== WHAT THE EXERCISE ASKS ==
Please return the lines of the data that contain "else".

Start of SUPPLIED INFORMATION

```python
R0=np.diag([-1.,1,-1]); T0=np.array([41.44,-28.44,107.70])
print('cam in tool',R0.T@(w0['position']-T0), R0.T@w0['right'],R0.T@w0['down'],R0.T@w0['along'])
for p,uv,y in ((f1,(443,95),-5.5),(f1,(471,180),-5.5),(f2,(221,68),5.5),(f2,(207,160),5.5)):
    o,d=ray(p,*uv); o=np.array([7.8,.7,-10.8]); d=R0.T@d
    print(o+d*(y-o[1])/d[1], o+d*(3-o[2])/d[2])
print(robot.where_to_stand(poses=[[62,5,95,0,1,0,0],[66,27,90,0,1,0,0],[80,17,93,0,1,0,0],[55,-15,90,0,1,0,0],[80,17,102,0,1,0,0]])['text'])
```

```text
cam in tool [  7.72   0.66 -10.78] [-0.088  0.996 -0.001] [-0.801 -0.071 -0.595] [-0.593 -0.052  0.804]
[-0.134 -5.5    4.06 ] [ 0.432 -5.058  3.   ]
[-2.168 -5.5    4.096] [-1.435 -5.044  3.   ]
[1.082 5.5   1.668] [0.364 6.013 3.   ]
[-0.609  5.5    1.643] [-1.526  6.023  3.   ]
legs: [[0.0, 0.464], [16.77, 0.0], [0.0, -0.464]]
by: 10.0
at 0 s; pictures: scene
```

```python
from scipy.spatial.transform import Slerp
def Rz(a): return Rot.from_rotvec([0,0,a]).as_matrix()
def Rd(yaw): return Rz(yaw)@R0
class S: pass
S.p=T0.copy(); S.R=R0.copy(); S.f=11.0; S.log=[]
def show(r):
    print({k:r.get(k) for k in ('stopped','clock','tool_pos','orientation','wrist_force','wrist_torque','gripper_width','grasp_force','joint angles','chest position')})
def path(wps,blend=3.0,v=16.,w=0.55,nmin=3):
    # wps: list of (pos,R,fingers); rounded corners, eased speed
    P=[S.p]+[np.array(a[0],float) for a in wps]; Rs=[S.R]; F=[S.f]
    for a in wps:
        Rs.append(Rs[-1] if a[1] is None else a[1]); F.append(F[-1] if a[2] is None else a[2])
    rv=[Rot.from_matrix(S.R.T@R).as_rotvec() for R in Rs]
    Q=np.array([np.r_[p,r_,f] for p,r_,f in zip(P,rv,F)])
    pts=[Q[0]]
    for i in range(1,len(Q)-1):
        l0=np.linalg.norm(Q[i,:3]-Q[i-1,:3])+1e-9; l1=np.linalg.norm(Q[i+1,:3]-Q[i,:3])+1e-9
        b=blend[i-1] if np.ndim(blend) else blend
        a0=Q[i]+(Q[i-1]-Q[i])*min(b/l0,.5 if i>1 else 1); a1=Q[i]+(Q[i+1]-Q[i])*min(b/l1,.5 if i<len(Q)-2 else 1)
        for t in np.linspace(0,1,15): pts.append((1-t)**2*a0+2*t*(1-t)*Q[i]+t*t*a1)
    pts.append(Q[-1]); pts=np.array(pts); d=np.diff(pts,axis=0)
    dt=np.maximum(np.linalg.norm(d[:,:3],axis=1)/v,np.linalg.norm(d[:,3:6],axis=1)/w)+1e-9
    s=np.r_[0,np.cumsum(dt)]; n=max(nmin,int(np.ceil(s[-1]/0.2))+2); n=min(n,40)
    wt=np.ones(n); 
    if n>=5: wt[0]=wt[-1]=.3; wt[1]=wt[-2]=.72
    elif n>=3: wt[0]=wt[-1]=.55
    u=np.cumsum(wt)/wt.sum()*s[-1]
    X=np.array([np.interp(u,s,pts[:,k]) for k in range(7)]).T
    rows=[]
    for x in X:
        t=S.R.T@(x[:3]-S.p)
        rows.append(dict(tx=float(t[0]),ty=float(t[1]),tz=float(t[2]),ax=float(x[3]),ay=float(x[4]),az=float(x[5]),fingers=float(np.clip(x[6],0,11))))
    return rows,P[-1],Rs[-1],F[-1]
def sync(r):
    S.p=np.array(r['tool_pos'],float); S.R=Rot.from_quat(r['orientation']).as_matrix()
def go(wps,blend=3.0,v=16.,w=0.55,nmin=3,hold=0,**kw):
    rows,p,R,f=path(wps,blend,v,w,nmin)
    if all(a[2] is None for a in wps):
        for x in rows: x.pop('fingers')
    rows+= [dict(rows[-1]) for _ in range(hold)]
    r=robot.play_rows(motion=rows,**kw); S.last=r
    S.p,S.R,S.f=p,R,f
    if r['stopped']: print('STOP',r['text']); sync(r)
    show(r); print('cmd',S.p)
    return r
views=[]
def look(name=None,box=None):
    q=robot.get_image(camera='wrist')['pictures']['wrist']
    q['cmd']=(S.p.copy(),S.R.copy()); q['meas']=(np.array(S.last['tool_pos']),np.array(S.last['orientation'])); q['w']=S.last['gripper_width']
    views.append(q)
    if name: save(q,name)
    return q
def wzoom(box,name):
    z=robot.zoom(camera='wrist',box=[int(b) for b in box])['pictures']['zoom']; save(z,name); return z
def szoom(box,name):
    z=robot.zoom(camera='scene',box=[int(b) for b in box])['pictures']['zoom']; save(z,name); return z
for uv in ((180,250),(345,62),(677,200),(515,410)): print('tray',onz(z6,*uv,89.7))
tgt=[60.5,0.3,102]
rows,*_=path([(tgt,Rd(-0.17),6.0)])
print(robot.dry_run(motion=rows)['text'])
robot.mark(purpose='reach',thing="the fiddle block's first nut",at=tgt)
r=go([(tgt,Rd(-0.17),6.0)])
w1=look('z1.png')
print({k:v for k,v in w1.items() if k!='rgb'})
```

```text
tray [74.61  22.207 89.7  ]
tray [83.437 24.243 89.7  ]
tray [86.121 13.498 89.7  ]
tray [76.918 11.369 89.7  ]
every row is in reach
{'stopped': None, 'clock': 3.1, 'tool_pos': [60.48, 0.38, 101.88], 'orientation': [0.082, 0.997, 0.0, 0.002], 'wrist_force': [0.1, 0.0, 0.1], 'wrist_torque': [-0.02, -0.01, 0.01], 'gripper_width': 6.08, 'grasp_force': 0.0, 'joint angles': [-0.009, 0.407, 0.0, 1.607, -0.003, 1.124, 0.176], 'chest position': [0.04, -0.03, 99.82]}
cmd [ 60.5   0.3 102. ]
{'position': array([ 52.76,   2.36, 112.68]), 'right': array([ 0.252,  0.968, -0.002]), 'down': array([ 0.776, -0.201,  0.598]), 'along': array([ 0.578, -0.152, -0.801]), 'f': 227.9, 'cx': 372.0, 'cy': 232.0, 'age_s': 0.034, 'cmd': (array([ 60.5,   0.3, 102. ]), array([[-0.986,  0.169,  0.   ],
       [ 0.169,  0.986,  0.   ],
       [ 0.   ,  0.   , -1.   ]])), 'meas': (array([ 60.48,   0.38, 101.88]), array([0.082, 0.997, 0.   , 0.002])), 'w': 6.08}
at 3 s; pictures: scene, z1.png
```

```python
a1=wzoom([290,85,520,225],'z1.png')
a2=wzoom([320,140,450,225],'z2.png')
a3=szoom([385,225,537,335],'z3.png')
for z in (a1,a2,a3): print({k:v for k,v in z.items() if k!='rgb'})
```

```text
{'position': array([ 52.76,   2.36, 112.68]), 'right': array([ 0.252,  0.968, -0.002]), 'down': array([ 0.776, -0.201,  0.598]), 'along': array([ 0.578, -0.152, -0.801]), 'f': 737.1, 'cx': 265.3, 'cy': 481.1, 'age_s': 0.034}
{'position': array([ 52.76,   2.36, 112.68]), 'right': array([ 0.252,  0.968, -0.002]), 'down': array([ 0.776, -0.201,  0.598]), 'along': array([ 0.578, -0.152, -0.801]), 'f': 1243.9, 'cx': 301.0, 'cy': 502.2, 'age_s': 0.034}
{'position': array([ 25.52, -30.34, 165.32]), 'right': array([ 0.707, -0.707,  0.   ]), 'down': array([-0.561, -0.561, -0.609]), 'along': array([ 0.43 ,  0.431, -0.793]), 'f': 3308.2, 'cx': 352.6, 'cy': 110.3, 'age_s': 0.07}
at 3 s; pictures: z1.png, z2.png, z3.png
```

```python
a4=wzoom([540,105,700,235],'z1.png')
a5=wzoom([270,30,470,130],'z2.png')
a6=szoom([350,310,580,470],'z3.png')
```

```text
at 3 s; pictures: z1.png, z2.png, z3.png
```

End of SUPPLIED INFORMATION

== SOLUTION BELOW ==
        Rs.append(Rs[-1] if a[1] is None else a[1]); F.append(F[-1] if a[2] is None else a[2])
        b=blend[i-1] if np.ndim(blend) else blend
        a0=Q[i]+(Q[i-1]-Q[i])*min(b/l0,.5 if i>1 else 1); a1=Q[i]+(Q[i+1]-Q[i])*min(b/l1,.5 if i<len(Q)-2 else 1)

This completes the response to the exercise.